También se los advirtió el candidato a presidente de Consenso Federal, la 3ra fuerza en las PASO, Roberto Lavagna: "El dinero del FMI está sirviendo para financiar la fuga de capitales especulativos", afirmó.
Lacunza expuso la versión de la Casa Rosada en Clarín del domingo: "No sirve tener reservas en el BCRA y un dólar que suba como un barrilete".
En el gobierno interpretan la posición del contrincante electoral como desestabilizadora y hasta el ministro de la Producción, Dante Sica, se animó a cuantificar la supuesta pérdida que habría provocado: US$300 millones.
Más allá del intercambio de proyectiles con que la dirigencia pretende reemplazar a los debates de ideas , el comité ejecutivo del FMI afronta una instancia muy delicada, porque ha venido transfiriendo en 15 meses US$51 mil millones, casi el 80% del monto total del crédito stand by otorgado, y la oposición le achaca la responsabilidad, al igual que al gobierno, porque desde entonces:
** cayó el -1,7% del PIB,
** la deuda pública subió 29 puntos porcentuales del PBI,
** el desempleo aumentó al 10,1%,
** la pobreza creció por encima del 32% y
** la inflación se disparó al 53,9%.
Hasta un influyente economista del palo, como Carlos Melconián, calificó ese plan de “picapiedras”, al disertar en “La Semana del Management” que organiza IDEA (Instituto para el Desarrollo Empresarial de la Argentina).
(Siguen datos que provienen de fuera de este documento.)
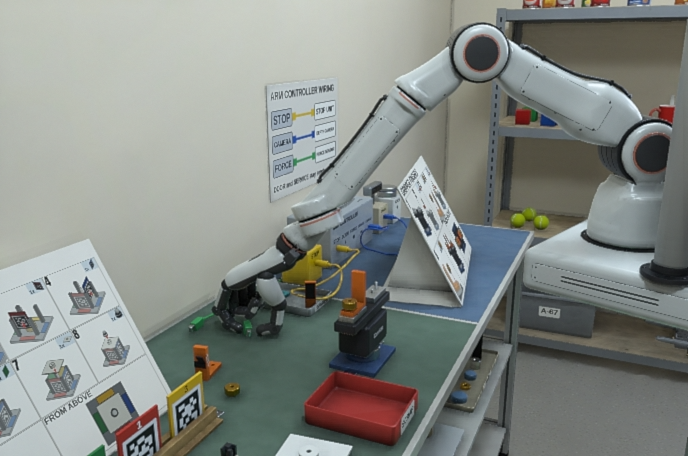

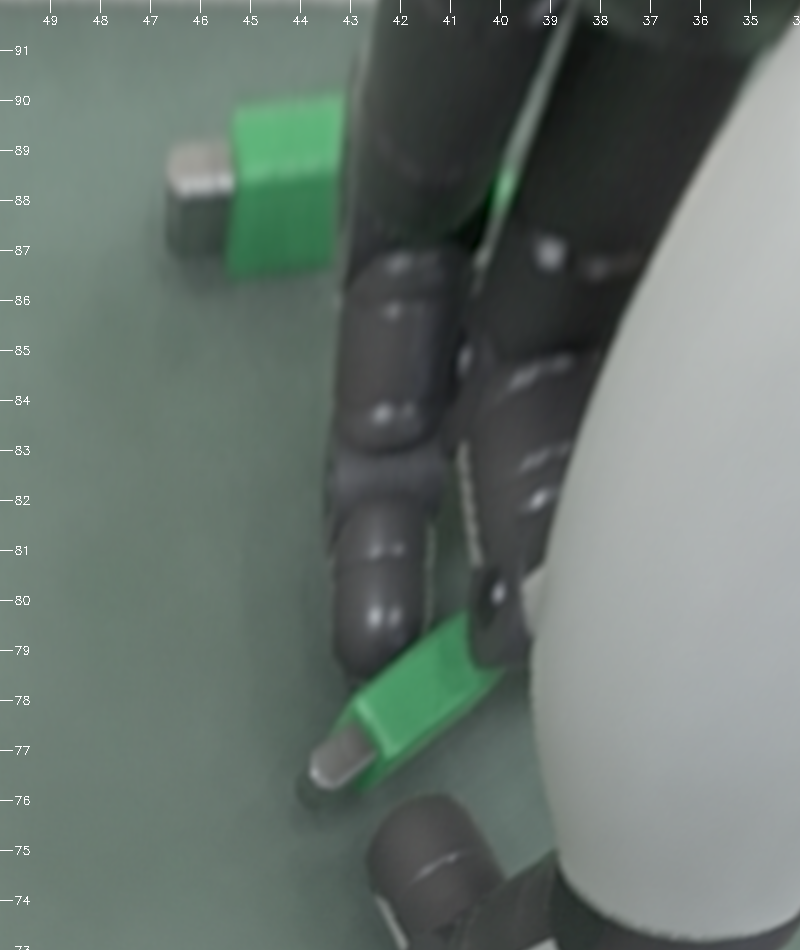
Así y todo, el agosto, el drenaje de divisas lleva totalizados US$10.418 millones, contando los US$ 2.615 millones que el Tesoro tuvo que usar el martes pasado para cancelar un préstamo REPO con bancos extranjeros.
Tampoco el tanteador del partido que se juega con las reservas líquidas (o cambiarias) acusaría recibo ante un eventual éxodo de la mitad de los depositado en las cuentas en dólares, ya que deberían estar cubiertos con el encaje bancario.
De esta manera, la disponibilidad efectiva en la caja del Banco Central andaría entre US$14 y 16.000 millones, según consultoras privadas, ámbito en el cual estiman que, tras el relevo presidencial, quedarán en US$4.000 millones.
Los administradores del minuto a minuto cambiario no tuvieron tiempo para levantar la cabeza y especular con el aporte o no del FMI.
Se le vino encima la licitación de Letras en dólares, que en el mercado secundario rinden más de 20%, y vencen Lecap, cuyo retorno anual es mayor al 70%.
Según Gabriel Zelpo, socio de Seido, hay que pagar US$ 1.600 millones y más de $ 50.000 millones, con el antecedente del último concurso, en el que se renovó menos de la mitad de lo que vencía.
De no ser porque se presentan en ventanilla ANSeS y otros inversores institucionales, como aseguradoras o cajas previsionales, con lo que no pasa nada si se van con las manos vacías, estimó que con las Letes en dólares en términos privados habrá una tasa de renovación muy baja.
Entre las Letes y las Lecaps, el interrogante que se abre para las reservas se llama US$7.000 millones.